The third is that you start to see the design choices in PHP differently. JavaScript has spent fifteen years catching up to a particular idea of what a programming language should be, and it has overshot in some places. PHP 8 quietly got there too. Once you can read both, you can pick the right tool for each job without religion, which is a small superpower in client work.
Watch Out
Five gotchas to brace for as you start reading JavaScript code.
=== not ==. JavaScript has loose equality (==) that does type coercion in strange ways. 0 == '' is true. null == undefined is true. Use === everywhere unless you have a specific reason not to. Modern linters will flag it for you.
this is weird. What this refers to inside a function depends on how the function was called, not on where it was written. Arrow functions inherit this from the surrounding scope, which is usually what you want. Regular functions do not, which is why people fall in love with arrow functions.
null and undefined are different. Almost no other language makes this distinction. null means “explicitly empty.” undefined means “no one has assigned anything here.” In practice you mostly handle them together with ?. and ??, but the difference will bite you when you start using third-party APIs.

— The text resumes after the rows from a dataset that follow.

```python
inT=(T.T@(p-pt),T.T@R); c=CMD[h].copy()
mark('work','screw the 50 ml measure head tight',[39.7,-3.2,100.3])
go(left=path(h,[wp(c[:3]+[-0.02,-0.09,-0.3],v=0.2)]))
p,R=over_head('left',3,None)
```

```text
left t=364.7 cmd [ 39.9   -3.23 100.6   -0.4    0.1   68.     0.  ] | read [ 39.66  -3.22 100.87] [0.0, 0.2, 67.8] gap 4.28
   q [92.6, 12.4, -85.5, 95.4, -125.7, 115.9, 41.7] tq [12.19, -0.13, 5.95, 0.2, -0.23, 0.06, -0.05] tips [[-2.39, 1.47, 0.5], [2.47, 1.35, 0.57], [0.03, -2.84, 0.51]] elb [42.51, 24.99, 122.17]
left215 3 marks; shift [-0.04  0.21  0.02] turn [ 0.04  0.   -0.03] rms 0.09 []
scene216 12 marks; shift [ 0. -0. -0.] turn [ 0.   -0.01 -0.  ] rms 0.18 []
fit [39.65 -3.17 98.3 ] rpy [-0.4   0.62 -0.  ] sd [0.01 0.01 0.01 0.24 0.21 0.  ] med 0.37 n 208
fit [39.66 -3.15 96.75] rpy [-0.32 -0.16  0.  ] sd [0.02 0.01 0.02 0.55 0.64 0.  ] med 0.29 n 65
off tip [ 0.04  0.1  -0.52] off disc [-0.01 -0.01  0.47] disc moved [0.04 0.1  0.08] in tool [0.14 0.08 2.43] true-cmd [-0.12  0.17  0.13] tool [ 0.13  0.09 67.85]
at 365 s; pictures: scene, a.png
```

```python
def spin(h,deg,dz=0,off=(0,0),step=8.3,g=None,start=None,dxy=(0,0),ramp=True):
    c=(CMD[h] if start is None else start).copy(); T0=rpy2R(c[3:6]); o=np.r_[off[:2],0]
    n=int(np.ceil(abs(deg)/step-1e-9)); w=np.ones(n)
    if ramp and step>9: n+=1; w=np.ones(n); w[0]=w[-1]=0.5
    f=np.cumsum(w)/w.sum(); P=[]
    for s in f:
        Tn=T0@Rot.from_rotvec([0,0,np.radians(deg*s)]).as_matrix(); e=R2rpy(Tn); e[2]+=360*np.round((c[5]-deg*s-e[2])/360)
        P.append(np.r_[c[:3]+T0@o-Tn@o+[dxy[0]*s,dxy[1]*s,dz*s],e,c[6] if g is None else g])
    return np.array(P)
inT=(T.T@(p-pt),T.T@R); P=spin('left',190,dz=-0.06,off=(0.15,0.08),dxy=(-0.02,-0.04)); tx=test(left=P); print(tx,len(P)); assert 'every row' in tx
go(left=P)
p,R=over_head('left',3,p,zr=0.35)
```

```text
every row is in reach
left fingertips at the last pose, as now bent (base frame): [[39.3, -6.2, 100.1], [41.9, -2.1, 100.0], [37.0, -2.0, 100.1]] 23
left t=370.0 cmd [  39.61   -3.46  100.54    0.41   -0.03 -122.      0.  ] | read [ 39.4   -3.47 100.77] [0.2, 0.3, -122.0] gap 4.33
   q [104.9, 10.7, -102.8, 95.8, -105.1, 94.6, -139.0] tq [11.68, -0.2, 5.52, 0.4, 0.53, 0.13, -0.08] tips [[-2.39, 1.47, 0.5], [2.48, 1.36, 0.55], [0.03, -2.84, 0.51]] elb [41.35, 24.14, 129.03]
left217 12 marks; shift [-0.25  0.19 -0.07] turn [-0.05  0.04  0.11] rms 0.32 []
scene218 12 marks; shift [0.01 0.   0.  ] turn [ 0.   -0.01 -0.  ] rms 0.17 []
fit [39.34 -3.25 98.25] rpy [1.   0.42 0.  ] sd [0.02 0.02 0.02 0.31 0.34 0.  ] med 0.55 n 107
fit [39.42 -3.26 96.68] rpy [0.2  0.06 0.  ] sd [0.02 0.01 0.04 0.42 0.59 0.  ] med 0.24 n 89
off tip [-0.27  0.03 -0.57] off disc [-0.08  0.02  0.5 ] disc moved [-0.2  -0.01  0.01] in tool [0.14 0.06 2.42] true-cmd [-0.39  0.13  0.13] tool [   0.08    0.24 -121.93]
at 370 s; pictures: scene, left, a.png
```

Everything async eventually. Anything involving the network, the filesystem, or a database returns a Promise. You handle Promises with await inside an async function, or with .then(). Forget this and you will have functions that return Promise<unknown> instead of the data you wanted.
Hot reloading is a different debugging experience. When you save a file in modern development, the browser updates in place without reloading. This is wonderful when it works and confusing when it does not. State sticks around. Old code is sometimes cached. When something feels haunted, a hard reload usually fixes it.
Going Deeper
If you want to internalise modern JavaScript rather than just recognise it, a few resources worth your time.

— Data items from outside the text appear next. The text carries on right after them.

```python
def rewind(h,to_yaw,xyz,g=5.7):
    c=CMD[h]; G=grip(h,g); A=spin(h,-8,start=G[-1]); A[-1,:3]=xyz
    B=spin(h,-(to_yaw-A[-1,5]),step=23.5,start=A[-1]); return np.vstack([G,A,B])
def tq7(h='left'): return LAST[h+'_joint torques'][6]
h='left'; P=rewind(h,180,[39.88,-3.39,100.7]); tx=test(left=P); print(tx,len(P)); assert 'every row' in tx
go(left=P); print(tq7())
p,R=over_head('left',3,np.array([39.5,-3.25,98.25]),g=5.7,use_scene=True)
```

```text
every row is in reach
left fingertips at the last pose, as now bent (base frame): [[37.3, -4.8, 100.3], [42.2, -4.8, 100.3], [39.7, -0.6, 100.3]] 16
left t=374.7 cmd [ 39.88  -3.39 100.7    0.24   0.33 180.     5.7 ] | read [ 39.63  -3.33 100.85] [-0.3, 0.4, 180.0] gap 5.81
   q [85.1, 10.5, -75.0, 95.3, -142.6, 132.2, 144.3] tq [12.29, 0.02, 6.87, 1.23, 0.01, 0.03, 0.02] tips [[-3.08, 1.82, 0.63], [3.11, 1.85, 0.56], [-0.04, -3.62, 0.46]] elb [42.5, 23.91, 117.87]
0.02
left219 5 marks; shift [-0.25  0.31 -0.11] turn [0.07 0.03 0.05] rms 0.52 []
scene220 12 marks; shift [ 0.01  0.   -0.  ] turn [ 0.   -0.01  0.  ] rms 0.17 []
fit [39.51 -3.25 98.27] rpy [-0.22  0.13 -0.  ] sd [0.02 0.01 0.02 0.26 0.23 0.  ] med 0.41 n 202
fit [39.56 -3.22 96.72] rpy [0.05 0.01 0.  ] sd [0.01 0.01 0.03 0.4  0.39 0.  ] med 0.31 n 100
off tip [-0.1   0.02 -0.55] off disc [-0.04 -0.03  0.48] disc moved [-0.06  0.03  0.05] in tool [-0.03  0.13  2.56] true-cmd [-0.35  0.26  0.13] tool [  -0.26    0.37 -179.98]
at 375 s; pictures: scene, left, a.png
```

YouTube, gym or commute friendly:
- “Modern JavaScript Tutorial” by JavaScript Mastery (~3 hours, watchable in pieces). Covers the modern syntax features in one place, with examples that map nicely to other languages.
- “TypeScript in 100 Seconds” by Fireship, followed by “TypeScript Tutorial” by The Net Ninja. Short version of TS for orientation, then a longer playlist if it sticks.
Official docs worth bookmarking:
- MDN’s JavaScript guide. The canonical reference. Skim the “Modern JavaScript” sections and treat everything else as on-demand lookup.
- TypeScript Handbook. Start with the “Everyday Types” page. Most production TS uses maybe 20 percent of the language and that page covers it.
- Total TypeScript by Matt Pocock. The free tier has enough to take you from beginner to competent. The paid tier is where you would go if TS becomes a daily tool.